Segment-wise, the company’s cloud services and license support business saw its revenue jump 13% to $9.55 billion, a higher-than-expected YoY growth as analysts were looking for $9.43 billion.
The strong growth in this segment managed to offset a slowdown in the cloud license and on-premise license unit, which saw its sales plunge 11% YoY to $809 million. Analysts were looking for as much as $894.1 million, meaning that this slowdown wasn’t expected at all.
Oracle generated a further $1.38 billion and $714 million from services and hardware sales, respectively. Overall, the company generated $5.06 in adjusted operating income, up 13% YoY and above the market consensus. Finally, Oracle saw its adjusted operating margin expand 200 basis points YoY to 41%, topping the consensus that was looking for an expansion of 120 bps.
As far as the bottom line is concerned, the adjusted EPS of $1.19 was higher than the $1.03 reported for the year-ago period, and above the average analyst estimate of $1.15.
On the earnings call, Oracle guided to Q2 total revenue growth of 6%, missing the Street consensus. Organic Cloud revenue growth is expected at 28% on a constant currency basis (up or down 1%), which is below Oracle’s full-year outlook that calls for 29% growth. Adjusted EPS is seen in the range of $1.27-1.31 in constant currency, above the expected $1.25.
“Customer momentum is continuing to build. This momentum is turning into bookings, and that gives me the confidence that our annual revenue growth will continue to accelerate moving forward,” Catz said on the call.

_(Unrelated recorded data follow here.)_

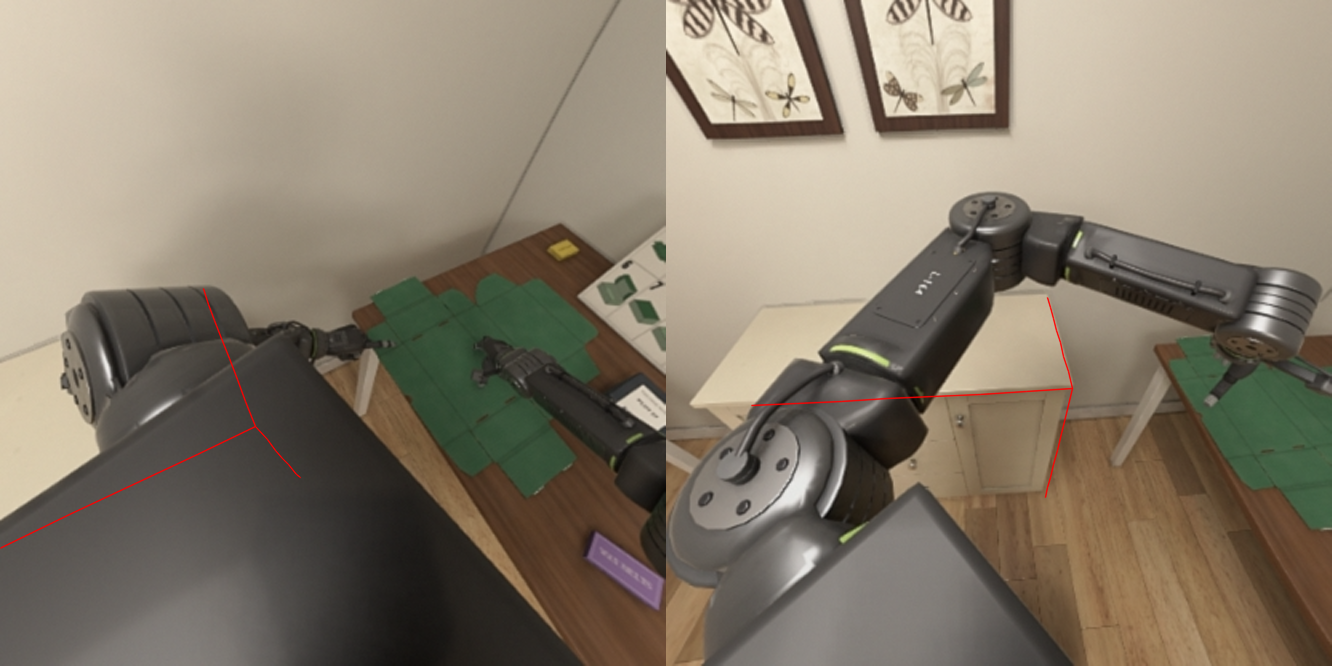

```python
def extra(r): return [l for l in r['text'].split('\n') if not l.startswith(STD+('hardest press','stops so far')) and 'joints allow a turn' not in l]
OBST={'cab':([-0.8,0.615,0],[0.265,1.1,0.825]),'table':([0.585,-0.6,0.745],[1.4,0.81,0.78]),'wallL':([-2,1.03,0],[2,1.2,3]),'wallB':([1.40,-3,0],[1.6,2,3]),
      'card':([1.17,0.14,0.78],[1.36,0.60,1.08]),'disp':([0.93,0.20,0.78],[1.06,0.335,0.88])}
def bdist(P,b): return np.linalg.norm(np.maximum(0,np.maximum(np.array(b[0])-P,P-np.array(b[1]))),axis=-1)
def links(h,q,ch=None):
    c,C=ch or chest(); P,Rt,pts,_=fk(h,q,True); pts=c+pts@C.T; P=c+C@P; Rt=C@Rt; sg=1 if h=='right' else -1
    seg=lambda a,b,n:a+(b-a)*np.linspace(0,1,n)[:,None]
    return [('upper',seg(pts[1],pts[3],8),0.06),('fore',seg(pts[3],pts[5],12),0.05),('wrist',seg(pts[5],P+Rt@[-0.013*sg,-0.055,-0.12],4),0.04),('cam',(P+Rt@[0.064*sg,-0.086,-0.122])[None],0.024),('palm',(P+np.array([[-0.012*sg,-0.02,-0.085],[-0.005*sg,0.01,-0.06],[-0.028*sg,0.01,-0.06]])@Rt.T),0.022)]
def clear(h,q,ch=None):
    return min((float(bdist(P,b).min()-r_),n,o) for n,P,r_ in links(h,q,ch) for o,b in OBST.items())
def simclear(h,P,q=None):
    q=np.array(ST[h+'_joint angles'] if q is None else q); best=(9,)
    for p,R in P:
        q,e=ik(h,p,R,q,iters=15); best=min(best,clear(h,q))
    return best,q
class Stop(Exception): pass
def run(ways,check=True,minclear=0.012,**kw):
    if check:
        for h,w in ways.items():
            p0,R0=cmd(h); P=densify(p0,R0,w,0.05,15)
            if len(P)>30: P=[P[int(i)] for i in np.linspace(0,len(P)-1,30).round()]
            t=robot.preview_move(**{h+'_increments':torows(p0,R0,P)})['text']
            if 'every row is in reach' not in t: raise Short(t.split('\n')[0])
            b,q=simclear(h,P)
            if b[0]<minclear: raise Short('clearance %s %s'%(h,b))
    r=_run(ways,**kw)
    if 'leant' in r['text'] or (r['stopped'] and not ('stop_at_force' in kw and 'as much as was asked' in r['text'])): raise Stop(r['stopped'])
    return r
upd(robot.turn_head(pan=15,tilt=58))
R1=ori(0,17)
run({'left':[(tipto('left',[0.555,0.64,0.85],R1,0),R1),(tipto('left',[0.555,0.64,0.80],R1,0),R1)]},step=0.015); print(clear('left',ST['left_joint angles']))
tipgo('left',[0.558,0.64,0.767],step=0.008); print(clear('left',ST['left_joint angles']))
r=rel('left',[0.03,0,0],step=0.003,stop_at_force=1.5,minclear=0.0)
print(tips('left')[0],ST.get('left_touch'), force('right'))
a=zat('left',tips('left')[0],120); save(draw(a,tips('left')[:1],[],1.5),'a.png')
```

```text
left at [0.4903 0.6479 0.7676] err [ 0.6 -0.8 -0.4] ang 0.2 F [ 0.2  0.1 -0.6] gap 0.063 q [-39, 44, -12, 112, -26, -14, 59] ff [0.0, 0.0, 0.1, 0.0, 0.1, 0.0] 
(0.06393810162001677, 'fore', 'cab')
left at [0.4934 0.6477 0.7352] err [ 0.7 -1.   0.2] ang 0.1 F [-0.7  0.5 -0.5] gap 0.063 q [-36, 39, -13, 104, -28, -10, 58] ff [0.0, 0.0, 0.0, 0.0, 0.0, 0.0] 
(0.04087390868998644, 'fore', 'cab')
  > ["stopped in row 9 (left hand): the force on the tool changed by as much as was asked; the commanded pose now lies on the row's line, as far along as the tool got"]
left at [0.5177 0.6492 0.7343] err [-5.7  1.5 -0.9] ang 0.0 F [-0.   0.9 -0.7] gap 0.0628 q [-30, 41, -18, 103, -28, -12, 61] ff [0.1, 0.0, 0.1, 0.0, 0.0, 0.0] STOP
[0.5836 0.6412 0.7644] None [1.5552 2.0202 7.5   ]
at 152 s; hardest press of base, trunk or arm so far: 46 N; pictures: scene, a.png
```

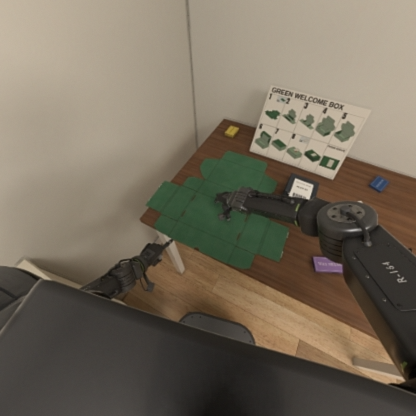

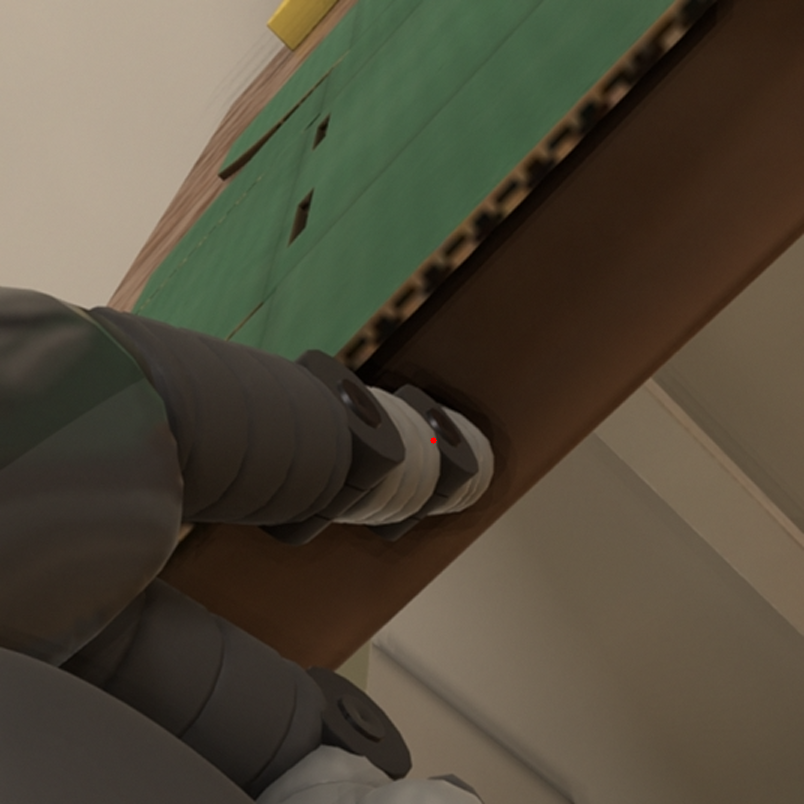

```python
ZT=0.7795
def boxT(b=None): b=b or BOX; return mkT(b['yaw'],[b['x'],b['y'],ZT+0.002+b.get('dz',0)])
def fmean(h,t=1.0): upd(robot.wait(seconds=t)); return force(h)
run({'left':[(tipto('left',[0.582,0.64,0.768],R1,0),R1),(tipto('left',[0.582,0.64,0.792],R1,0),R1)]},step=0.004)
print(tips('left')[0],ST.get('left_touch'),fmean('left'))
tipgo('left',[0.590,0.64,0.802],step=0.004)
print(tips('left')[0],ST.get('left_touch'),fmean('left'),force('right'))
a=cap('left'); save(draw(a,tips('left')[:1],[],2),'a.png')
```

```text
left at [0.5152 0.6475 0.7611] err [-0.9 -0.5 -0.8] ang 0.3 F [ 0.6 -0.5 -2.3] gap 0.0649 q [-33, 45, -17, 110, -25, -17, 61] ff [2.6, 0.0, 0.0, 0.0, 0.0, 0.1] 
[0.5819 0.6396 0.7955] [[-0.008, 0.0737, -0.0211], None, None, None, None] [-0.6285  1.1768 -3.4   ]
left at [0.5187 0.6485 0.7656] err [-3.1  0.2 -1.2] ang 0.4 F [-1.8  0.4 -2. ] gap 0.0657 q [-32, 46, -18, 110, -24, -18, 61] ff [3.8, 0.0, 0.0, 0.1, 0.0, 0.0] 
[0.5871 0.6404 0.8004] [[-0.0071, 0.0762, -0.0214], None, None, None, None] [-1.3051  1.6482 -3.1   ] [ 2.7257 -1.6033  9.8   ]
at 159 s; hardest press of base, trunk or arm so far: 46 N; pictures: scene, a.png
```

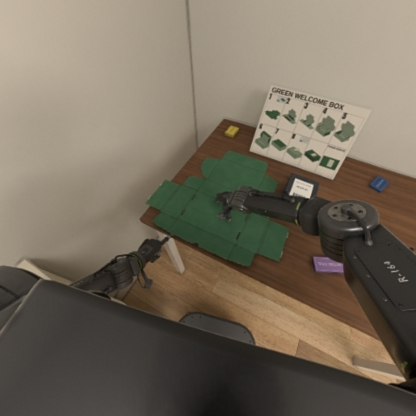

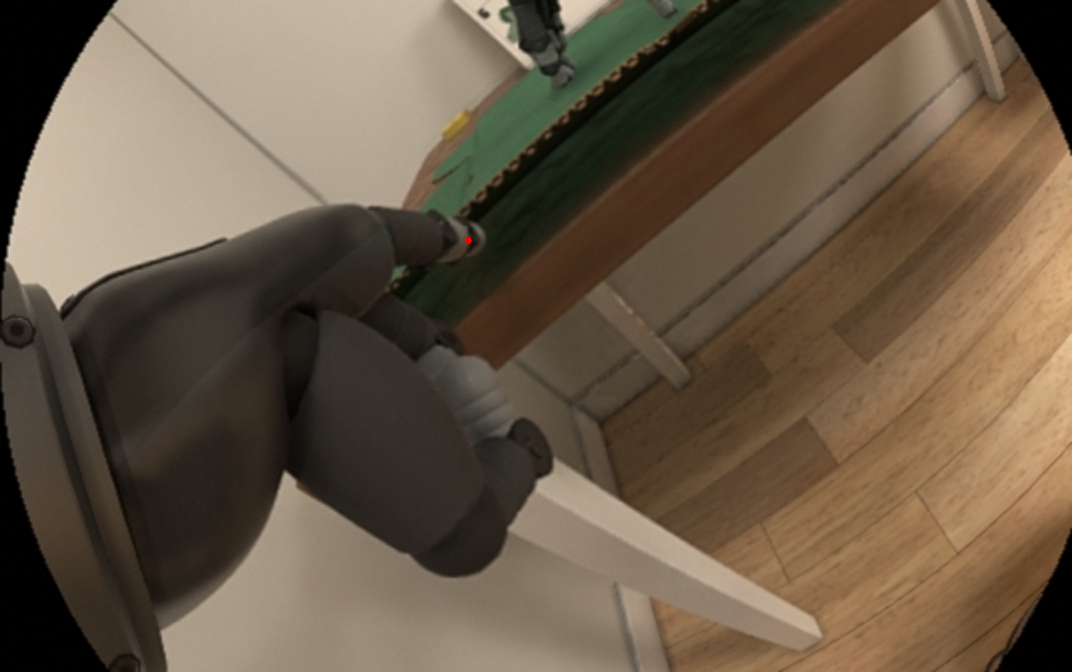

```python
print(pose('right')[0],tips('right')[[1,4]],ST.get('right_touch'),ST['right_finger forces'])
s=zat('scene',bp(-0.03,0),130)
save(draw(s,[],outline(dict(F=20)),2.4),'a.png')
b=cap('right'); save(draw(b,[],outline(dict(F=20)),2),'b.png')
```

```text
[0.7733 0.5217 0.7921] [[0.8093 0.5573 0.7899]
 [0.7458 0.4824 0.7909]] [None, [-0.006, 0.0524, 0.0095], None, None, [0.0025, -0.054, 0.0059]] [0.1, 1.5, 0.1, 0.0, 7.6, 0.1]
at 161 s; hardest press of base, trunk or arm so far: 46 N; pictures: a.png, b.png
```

Oracle is due to hold an “Oracle CloudWorld” event next week, where it might update its mid-term guidance. Oracle previously laid out financial targets for FY26 that call for $65 billion in revenue, 45% non-GAAP operating margin, and double-digit annual EPS growth.
“We remain firmly committed to our fiscal '26 financial goals,” Catz added.
The event’s main purpose is to showcase the company’s latest innovations including AI, the progress of Oracle Autonomous Database, multi-cloud strategy, Oracle Analytics, etc.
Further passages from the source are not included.